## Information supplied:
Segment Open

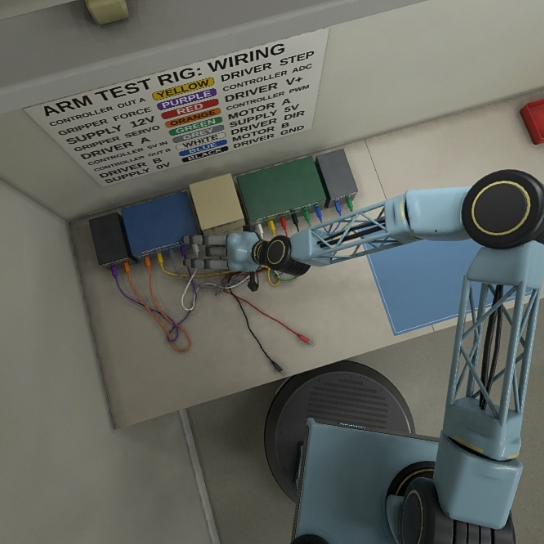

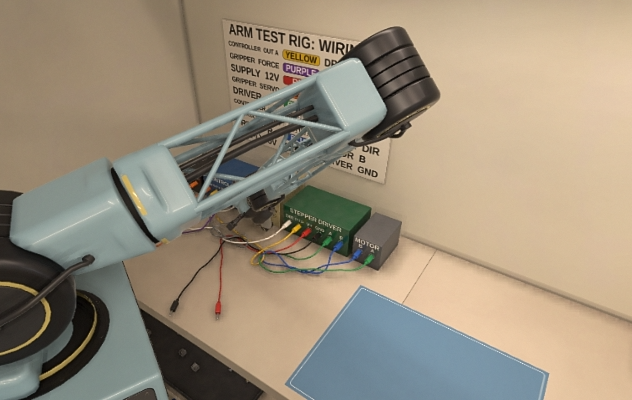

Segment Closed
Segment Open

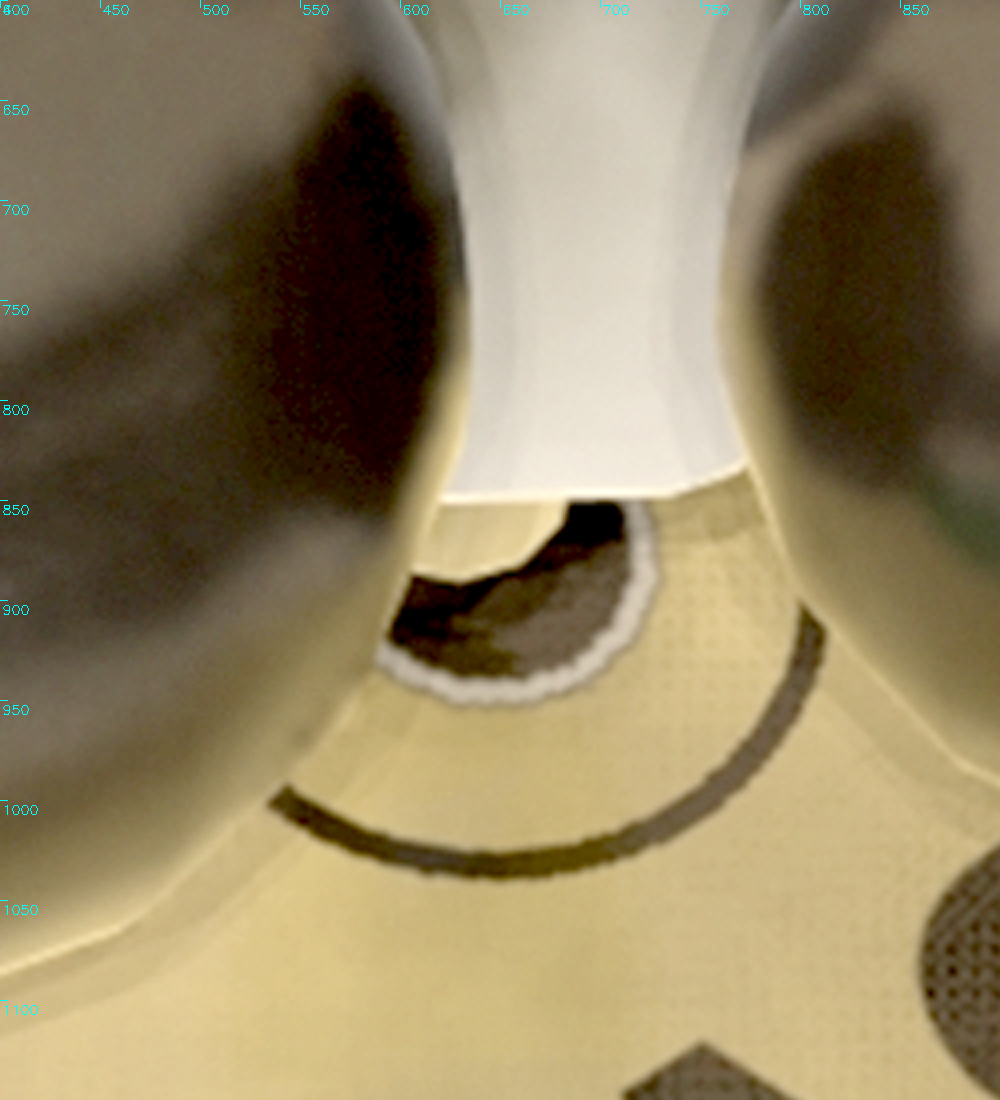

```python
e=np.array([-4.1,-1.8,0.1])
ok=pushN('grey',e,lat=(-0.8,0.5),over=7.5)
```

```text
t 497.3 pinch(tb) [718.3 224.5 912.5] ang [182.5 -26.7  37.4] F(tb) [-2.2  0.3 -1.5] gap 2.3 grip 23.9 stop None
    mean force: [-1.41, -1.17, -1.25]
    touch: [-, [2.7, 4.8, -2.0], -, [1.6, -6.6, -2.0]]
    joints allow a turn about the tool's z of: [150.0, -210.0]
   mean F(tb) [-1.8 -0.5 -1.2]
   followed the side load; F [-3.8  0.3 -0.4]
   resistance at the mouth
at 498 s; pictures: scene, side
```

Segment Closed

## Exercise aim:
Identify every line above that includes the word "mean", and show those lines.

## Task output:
    mean force: [-1.41, -1.17, -1.25]
   mean F(tb) [-1.8 -0.5 -1.2]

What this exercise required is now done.